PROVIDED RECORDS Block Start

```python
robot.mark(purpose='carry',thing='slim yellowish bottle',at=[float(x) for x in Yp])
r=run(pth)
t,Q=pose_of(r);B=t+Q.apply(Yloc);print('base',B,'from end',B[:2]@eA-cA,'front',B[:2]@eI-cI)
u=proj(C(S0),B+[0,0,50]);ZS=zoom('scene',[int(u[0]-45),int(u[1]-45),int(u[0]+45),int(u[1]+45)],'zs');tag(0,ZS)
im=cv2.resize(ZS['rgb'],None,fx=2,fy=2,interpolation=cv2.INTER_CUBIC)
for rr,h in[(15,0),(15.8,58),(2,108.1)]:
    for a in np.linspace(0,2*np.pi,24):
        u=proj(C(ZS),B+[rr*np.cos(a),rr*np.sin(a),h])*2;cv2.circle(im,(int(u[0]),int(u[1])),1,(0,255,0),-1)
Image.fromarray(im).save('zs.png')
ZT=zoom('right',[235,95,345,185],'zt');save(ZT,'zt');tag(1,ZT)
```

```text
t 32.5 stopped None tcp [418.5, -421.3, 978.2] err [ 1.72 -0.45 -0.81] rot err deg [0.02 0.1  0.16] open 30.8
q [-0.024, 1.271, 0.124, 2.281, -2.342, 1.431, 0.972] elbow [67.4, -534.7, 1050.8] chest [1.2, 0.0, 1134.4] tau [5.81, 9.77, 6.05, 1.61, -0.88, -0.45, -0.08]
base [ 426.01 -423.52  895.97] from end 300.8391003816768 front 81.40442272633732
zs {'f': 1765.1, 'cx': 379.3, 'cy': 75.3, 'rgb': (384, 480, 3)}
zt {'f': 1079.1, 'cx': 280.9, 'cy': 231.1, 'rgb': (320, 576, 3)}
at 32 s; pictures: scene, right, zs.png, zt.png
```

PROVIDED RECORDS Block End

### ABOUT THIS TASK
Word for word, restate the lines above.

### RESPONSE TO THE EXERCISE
```python
robot.mark(purpose='carry',thing='slim yellowish bottle',at=[float(x) for x in Yp])
r=run(pth)
t,Q=pose_of(r);B=t+Q.apply(Yloc);print('base',B,'from end',B[:2]@eA-cA,'front',B[:2]@eI-cI)
u=proj(C(S0),B+[0,0,50]);ZS=zoom('scene',[int(u[0]-45),int(u[1]-45),int(u[0]+45),int(u[1]+45)],'zs');tag(0,ZS)
im=cv2.resize(ZS['rgb'],None,fx=2,fy=2,interpolation=cv2.INTER_CUBIC)
for rr,h in[(15,0),(15.8,58),(2,108.1)]:
    for a in np.linspace(0,2*np.pi,24):
        u=proj(C(ZS),B+[rr*np.cos(a),rr*np.sin(a),h])*2;cv2.circle(im,(int(u[0]),int(u[1])),1,(0,255,0),-1)
Image.fromarray(im).save('zs.png')
ZT=zoom('right',[235,95,345,185],'zt');save(ZT,'zt');tag(1,ZT)
```

```text
t 32.5 stopped None tcp [418.5, -421.3, 978.2] err [ 1.72 -0.45 -0.81] rot err deg [0.02 0.1  0.16] open 30.8
q [-0.024, 1.271, 0.124, 2.281, -2.342, 1.431, 0.972] elbow [67.4, -534.7, 1050.8] chest [1.2, 0.0, 1134.4] tau [5.81, 9.77, 6.05, 1.61, -0.88, -0.45, -0.08]
base [ 426.01 -423.52  895.97] from end 300.8391003816768 front 81.40442272633732
zs {'f': 1765.1, 'cx': 379.3, 'cy': 75.3, 'rgb': (384, 480, 3)}
zt {'f': 1079.1, 'cx': 280.9, 'cy': 231.1, 'rgb': (320, 576, 3)}
at 32 s; pictures: scene, right, zs.png, zt.png
```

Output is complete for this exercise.